Join the Web writing gold rush with Angela Booth’s comprehensive training: “Sell Your Writing Online Now”.


Web writing: contributing to Web publications

August 14th, 2007    Subscribe To Our Feed

With an ever-increasing flow of publications onto the Web, there are lots of opportunities for competent Web writers.

Print magazines which are developing their online venues need competent Web writers, because print writers usually don’t have the first clue about the Web. They look on the Web as a research library, not as a vibrant, living organism. This means that you can join the publication’s stable of writers, and become a regular contributor.

If you have Web writing experience, don’t be shy about approaching print publications to ask whether they’re developing a Web presence. If they have a site, then offer some ideas.

The keyword is OFFER.

Please don’t send your resume. No one cares. Editors are too busy to think about how they might use you. You have to make it easy for them to hire you by offering ideas of what you might do for them.

New online magazines are hitting the Web every day. Most will sink without a trace, but some are well-funded. They have money; they need writers. Again, approach them with ideas of what you could do for them.

You need Web writing experience first

Web writing is all about opportunities.

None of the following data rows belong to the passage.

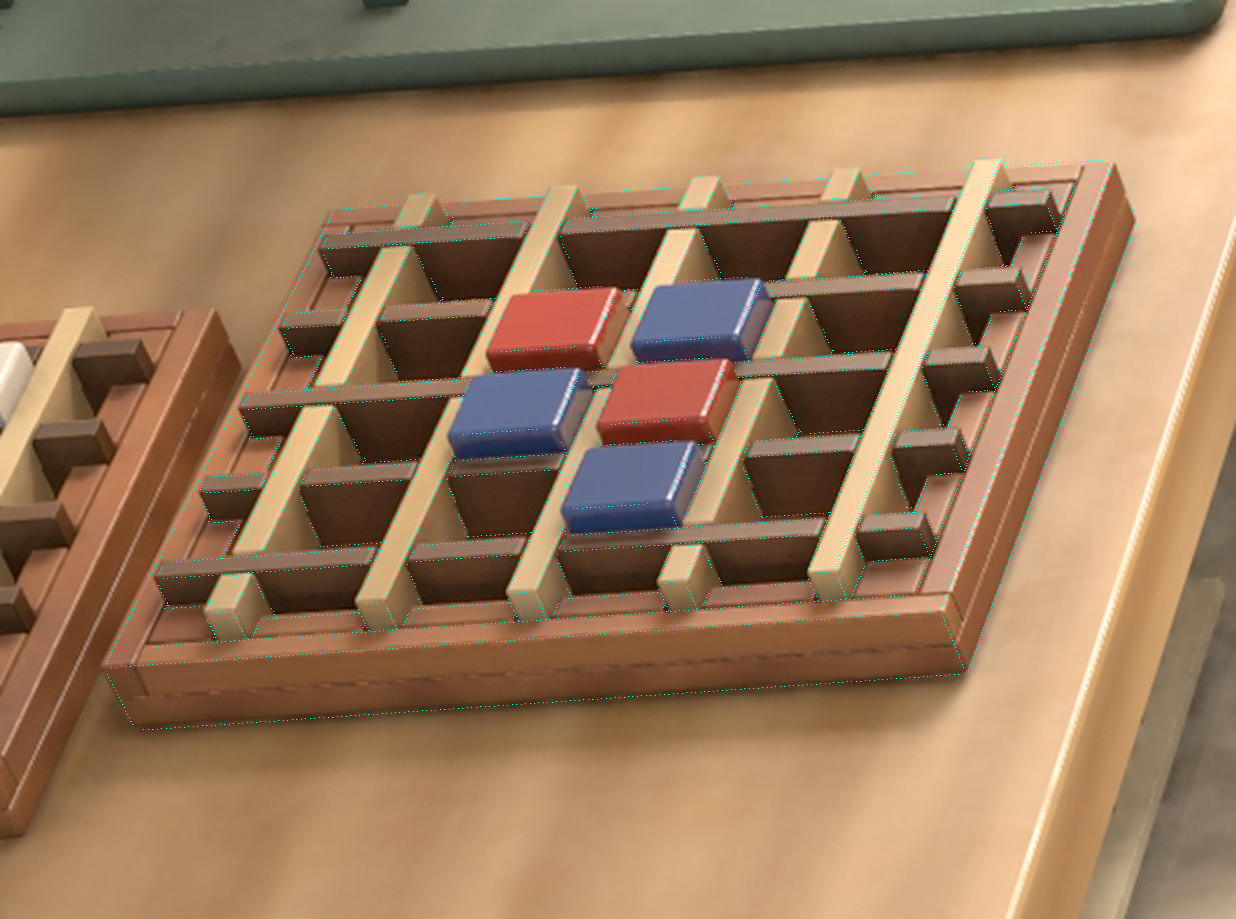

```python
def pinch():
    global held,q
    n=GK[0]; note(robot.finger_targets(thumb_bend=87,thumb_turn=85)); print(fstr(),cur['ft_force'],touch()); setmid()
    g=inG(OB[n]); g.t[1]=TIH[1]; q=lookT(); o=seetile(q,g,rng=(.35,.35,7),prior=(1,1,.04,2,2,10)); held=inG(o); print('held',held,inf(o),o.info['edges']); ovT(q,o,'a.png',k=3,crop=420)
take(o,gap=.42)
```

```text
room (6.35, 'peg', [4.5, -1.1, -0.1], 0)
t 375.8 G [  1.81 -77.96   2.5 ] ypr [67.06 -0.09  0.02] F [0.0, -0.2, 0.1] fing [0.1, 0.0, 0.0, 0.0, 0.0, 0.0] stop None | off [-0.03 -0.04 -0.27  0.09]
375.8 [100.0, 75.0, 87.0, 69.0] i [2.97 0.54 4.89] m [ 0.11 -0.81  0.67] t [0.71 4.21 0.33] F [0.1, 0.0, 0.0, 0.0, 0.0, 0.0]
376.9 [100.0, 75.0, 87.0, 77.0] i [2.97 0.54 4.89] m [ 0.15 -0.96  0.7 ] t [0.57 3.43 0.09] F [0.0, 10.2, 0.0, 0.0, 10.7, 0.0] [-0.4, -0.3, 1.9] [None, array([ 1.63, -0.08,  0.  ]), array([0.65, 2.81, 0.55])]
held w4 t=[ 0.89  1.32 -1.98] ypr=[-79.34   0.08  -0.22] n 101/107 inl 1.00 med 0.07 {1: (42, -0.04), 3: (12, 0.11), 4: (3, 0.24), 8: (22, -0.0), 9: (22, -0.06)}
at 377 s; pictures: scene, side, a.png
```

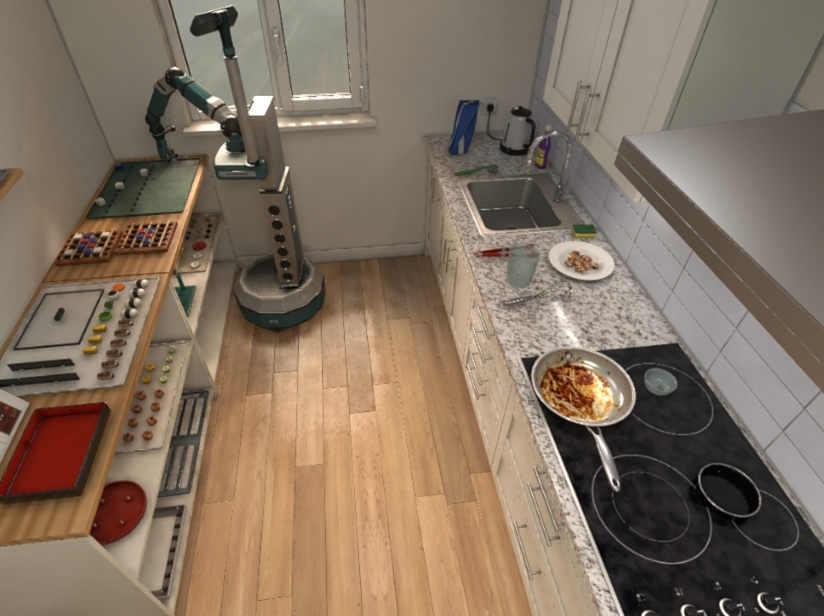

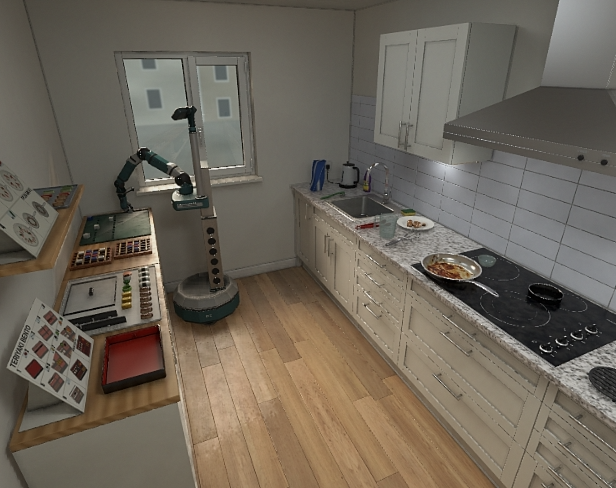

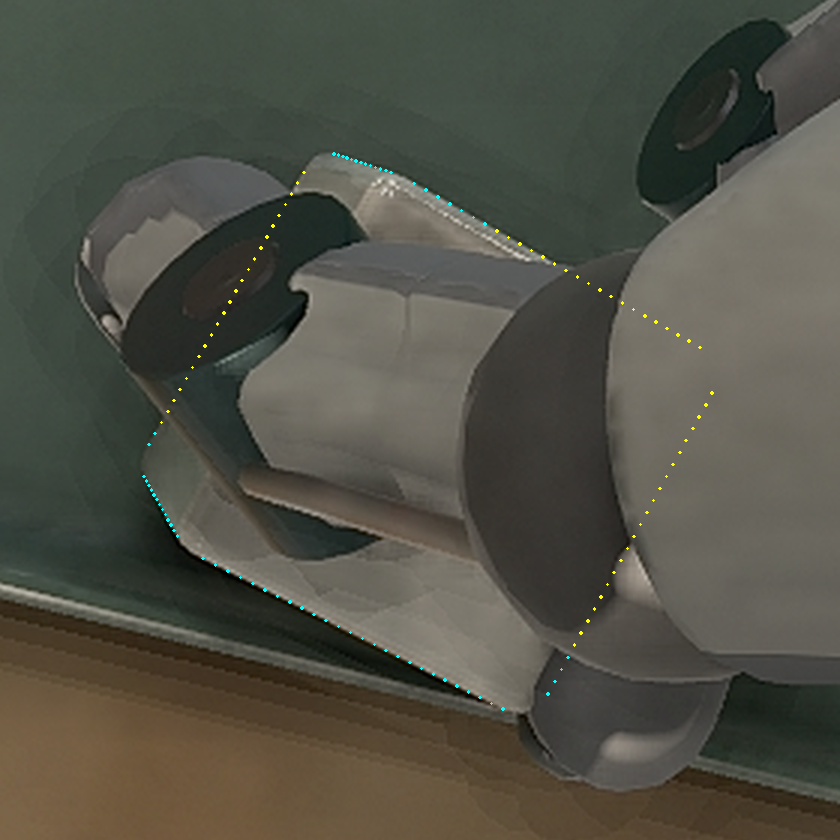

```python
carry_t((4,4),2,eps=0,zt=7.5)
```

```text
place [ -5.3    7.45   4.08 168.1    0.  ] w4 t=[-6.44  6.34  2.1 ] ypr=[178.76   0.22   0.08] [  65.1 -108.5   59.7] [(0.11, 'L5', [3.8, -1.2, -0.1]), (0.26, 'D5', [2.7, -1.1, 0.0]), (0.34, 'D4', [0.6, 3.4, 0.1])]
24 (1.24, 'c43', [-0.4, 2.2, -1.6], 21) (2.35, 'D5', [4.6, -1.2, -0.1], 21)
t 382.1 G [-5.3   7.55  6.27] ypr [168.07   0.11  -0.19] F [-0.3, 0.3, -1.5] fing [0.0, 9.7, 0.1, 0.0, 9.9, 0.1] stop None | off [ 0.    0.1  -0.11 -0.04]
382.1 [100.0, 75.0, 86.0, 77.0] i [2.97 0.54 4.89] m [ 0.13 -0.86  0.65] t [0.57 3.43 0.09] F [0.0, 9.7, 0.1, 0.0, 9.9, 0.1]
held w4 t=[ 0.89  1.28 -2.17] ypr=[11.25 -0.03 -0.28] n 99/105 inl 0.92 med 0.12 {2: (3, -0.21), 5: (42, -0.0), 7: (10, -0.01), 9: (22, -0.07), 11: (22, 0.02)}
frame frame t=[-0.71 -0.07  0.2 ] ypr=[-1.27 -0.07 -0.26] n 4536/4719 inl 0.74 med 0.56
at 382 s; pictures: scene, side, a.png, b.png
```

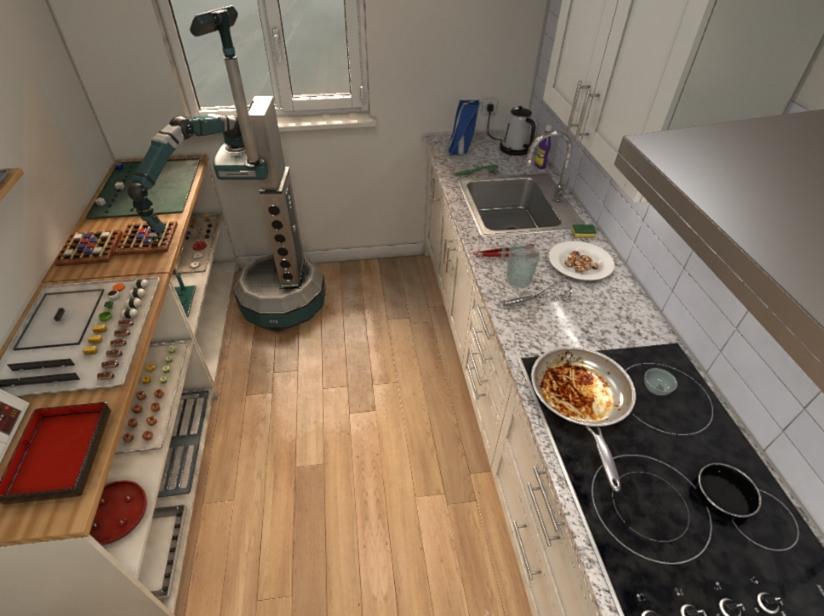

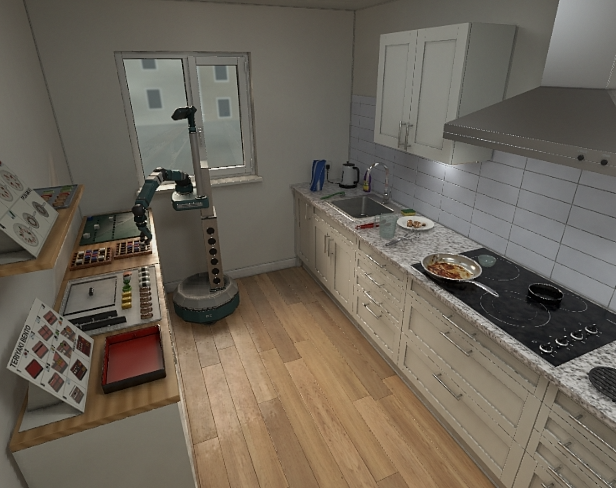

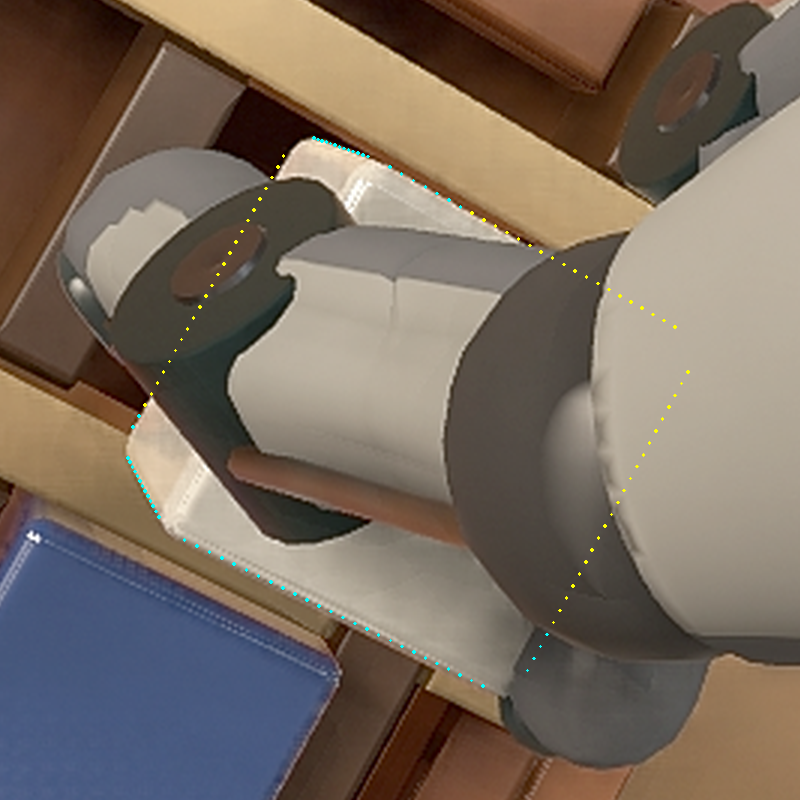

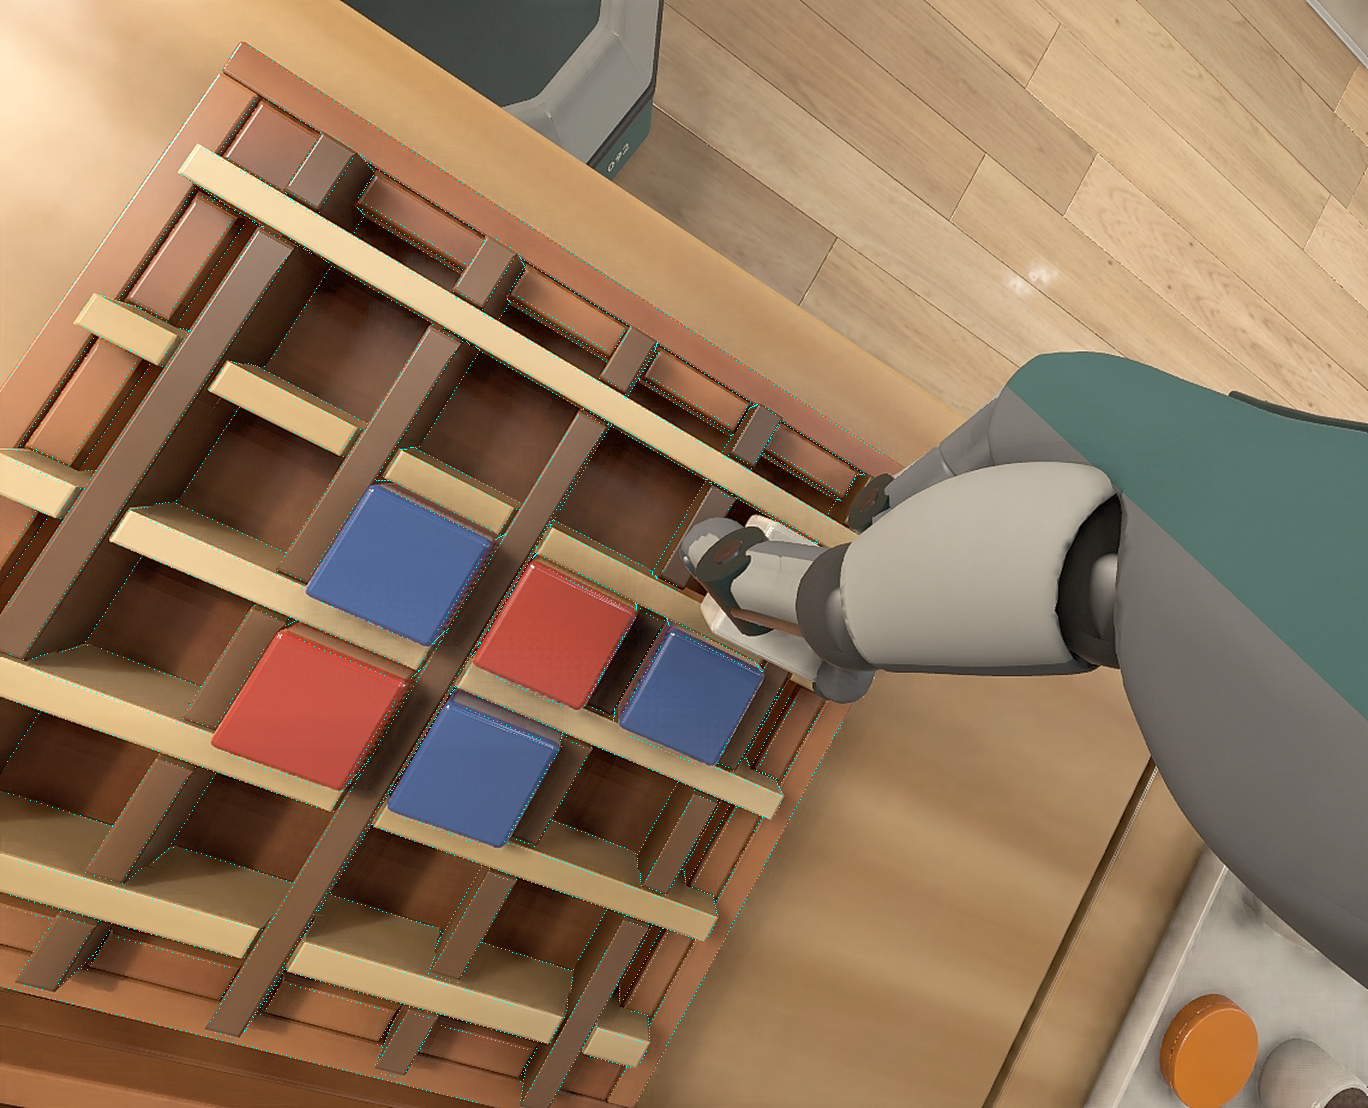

To make the most of the millions of opportunities for writers you need Web writing experience first.

I’m continually shocked at writers who want to write for the Web, yet who have no Web site, and no blog. For a Web writer, a blog and site are not an optional extra. They’re essential.

When you use your own site and blog to experiment, not only will you understand Web writing at a visceral level, you’ll also find that you don’t need to hustle to get writing gigs because people approach you.

So get experience first: with experience, your Web writing opportunities are unlimited.


Web writing - Content is BIG business: follow the money

July 23rd, 2007    Subscribe To Our Feed

Web content is BIG business. As a Web writer, the content you write is making lots of money for people. I hope it’s making money for you too.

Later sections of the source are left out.